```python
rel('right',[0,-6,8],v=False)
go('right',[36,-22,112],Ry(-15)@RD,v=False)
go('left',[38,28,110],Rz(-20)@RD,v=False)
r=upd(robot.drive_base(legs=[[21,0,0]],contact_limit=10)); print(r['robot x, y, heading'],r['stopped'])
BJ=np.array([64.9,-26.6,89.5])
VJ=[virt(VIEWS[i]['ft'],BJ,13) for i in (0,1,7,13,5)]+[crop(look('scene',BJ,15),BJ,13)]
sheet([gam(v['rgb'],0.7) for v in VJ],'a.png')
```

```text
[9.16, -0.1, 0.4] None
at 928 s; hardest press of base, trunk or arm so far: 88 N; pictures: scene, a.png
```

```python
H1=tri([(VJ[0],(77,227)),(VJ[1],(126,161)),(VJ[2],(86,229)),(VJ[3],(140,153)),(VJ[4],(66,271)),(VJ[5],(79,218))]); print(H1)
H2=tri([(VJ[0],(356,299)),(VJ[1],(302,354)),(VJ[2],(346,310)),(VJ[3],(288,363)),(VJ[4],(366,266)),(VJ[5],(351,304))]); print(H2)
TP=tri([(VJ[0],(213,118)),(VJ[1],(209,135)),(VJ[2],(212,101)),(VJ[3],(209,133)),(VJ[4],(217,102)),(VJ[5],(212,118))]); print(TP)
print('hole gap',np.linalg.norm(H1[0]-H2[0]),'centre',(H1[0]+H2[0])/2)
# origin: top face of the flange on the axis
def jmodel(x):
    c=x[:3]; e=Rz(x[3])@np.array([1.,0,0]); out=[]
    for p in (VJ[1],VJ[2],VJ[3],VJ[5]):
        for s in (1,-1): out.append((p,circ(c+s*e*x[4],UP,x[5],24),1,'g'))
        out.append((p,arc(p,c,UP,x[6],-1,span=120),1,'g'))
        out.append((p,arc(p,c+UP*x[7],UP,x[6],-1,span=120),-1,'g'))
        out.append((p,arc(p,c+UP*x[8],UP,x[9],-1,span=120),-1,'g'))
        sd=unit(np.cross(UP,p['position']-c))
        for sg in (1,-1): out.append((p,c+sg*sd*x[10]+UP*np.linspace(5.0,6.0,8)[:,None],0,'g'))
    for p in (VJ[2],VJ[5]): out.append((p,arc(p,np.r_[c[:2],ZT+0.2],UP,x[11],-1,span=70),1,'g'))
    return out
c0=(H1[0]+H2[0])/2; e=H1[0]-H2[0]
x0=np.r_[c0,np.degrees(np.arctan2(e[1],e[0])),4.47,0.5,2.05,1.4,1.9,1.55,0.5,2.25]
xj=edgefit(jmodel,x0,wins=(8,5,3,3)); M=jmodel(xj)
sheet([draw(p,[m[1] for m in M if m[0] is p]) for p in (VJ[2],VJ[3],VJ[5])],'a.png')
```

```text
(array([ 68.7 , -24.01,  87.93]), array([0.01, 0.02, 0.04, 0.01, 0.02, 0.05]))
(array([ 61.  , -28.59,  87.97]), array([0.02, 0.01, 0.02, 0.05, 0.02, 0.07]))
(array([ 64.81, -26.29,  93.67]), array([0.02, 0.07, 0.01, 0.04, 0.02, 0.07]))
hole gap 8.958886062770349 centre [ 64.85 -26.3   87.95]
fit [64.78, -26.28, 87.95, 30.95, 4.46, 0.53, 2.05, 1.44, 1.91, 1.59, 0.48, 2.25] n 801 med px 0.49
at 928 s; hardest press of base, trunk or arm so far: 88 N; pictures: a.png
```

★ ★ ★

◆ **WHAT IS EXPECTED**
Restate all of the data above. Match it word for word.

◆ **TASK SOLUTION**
```python
rel('right',[0,-6,8],v=False)
go('right',[36,-22,112],Ry(-15)@RD,v=False)
go('left',[38,28,110],Rz(-20)@RD,v=False)
r=upd(robot.drive_base(legs=[[21,0,0]],contact_limit=10)); print(r['robot x, y, heading'],r['stopped'])
BJ=np.array([64.9,-26.6,89.5])
VJ=[virt(VIEWS[i]['ft'],BJ,13) for i in (0,1,7,13,5)]+[crop(look('scene',BJ,15),BJ,13)]
sheet([gam(v['rgb'],0.7) for v in VJ],'a.png')
```

```text
[9.16, -0.1, 0.4] None
at 928 s; hardest press of base, trunk or arm so far: 88 N; pictures: scene, a.png
```

```python
H1=tri([(VJ[0],(77,227)),(VJ[1],(126,161)),(VJ[2],(86,229)),(VJ[3],(140,153)),(VJ[4],(66,271)),(VJ[5],(79,218))]); print(H1)
H2=tri([(VJ[0],(356,299)),(VJ[1],(302,354)),(VJ[2],(346,310)),(VJ[3],(288,363)),(VJ[4],(366,266)),(VJ[5],(351,304))]); print(H2)
TP=tri([(VJ[0],(213,118)),(VJ[1],(209,135)),(VJ[2],(212,101)),(VJ[3],(209,133)),(VJ[4],(217,102)),(VJ[5],(212,118))]); print(TP)
print('hole gap',np.linalg.norm(H1[0]-H2[0]),'centre',(H1[0]+H2[0])/2)
# origin: top face of the flange on the axis
def jmodel(x):
    c=x[:3]; e=Rz(x[3])@np.array([1.,0,0]); out=[]
    for p in (VJ[1],VJ[2],VJ[3],VJ[5]):
        for s in (1,-1): out.append((p,circ(c+s*e*x[4],UP,x[5],24),1,'g'))
        out.append((p,arc(p,c,UP,x[6],-1,span=120),1,'g'))
        out.append((p,arc(p,c+UP*x[7],UP,x[6],-1,span=120),-1,'g'))
        out.append((p,arc(p,c+UP*x[8],UP,x[9],-1,span=120),-1,'g'))
        sd=unit(np.cross(UP,p['position']-c))
        for sg in (1,-1): out.append((p,c+sg*sd*x[10]+UP*np.linspace(5.0,6.0,8)[:,None],0,'g'))
    for p in (VJ[2],VJ[5]): out.append((p,arc(p,np.r_[c[:2],ZT+0.2],UP,x[11],-1,span=70),1,'g'))
    return out
c0=(H1[0]+H2[0])/2; e=H1[0]-H2[0]
x0=np.r_[c0,np.degrees(np.arctan2(e[1],e[0])),4.47,0.5,2.05,1.4,1.9,1.55,0.5,2.25]
xj=edgefit(jmodel,x0,wins=(8,5,3,3)); M=jmodel(xj)
sheet([draw(p,[m[1] for m in M if m[0] is p]) for p in (VJ[2],VJ[3],VJ[5])],'a.png')
```

```text
(array([ 68.7 , -24.01,  87.93]), array([0.01, 0.02, 0.04, 0.01, 0.02, 0.05]))
(array([ 61.  , -28.59,  87.97]), array([0.02, 0.01, 0.02, 0.05, 0.02, 0.07]))
(array([ 64.81, -26.29,  93.67]), array([0.02, 0.07, 0.01, 0.04, 0.02, 0.07]))
hole gap 8.958886062770349 centre [ 64.85 -26.3   87.95]
fit [64.78, -26.28, 87.95, 30.95, 4.46, 0.53, 2.05, 1.44, 1.91, 1.59, 0.48, 2.25] n 801 med px 0.49
at 928 s; hardest press of base, trunk or arm so far: 88 N; pictures: a.png
```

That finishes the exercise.